Sacrifices are not supposed to be pleasant: they either confront you with your own mortality and ethics, or they cost you dearly. They are investments of time and effort, and often times money, in name of a deity who will reward you handsomely afterwards by way of kharis. Without animal sacrifice, much of this tension is gone. We preserve the act of giving, however, and recieving in return. We perform the rituals, and give sacrifice, and build kharis. But it is not the same.
Supermarkets have made it easy to forget that there are farmers raising crops and animals, that there are people who cut and kill and process, that there are people in the chain who fabricate containers for the finished products, and that people transport these items to shops. Supermarkets make it easy to forget where things come from. They make it easy to forget that actual fresh products end up on your plate in minutes, not weeks.

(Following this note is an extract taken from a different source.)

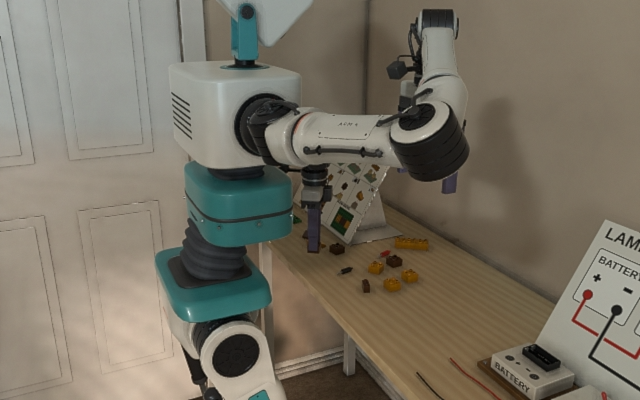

That real food does not need conservatives and added sugar and salt, and water. That sulphur and other toxins have no place in food. There is a honesty to animal sacrifice and its subsequent meat consumption that is lost in our 'supermarket-era'. Yes, it isn't pretty, and it is confrontational, but it is also healthy and sacred.

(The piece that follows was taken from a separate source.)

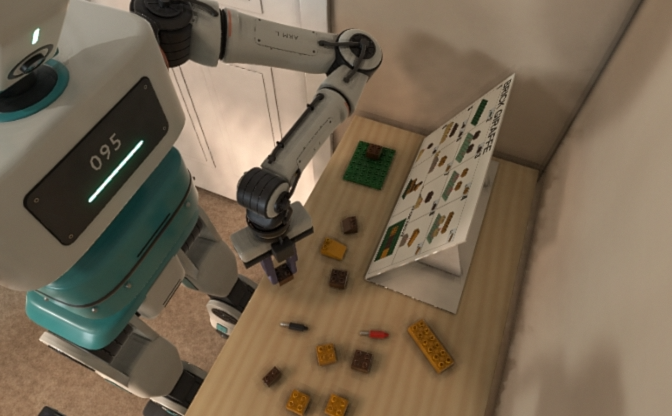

To be completely truthful, hearing/reading someone demonize animal sacrifice makes me want to bang my head against the wall and scream 'you are missing the point! Of your own religion!' but I don't, because this is my personal opinion and everyone is entitled to their own. So take this post as exactly that: my personal opinion, expressed on my personal blog. If you agree, then I will admit it makes me happy to hear. If you don't then so be it. We all practice in our own way, and understand things in our own way. I don't engage in animal sacrifice and most likely, you do not either. It's just the reasoning behind it that might differ, and that's alright. We worship the same Gods, and that is what matters to me.
1 comment:
I am 110 percent for animal sacrifice if done properly. If you can eat meat but can't kill an animal [and I don't mean 'aren't trained' I mean are emotionally incapable of doing it] then you have no business eating meat in my opinion. It gladdens my heart when I find out about folks who have or did carry out animal sacrifices. I'd personally love to do one, but that is neither here nor there for me.